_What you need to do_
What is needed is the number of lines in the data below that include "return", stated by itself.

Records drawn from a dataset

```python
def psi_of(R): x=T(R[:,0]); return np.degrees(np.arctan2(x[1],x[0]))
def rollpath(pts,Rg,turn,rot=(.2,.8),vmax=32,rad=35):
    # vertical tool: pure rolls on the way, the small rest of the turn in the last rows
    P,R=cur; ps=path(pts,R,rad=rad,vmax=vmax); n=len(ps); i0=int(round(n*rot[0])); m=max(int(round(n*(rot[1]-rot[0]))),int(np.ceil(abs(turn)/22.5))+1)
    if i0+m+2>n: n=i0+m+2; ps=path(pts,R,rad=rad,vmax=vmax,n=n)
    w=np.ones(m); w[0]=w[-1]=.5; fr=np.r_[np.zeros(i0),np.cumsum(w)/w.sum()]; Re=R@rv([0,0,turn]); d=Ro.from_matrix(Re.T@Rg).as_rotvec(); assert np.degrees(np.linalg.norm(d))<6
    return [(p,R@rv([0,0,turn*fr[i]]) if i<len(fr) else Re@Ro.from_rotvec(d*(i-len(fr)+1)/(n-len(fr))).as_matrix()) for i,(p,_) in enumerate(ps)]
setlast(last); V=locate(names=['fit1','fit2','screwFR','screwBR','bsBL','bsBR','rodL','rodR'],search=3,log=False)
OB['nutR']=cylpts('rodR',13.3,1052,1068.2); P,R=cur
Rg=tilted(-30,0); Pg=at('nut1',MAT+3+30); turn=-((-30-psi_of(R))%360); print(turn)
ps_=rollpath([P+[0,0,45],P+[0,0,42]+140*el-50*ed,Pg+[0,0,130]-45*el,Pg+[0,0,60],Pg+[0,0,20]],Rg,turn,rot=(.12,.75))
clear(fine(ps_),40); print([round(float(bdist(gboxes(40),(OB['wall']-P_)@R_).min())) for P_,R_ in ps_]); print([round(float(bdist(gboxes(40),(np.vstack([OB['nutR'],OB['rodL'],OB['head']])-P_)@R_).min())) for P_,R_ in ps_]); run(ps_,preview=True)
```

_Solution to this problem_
2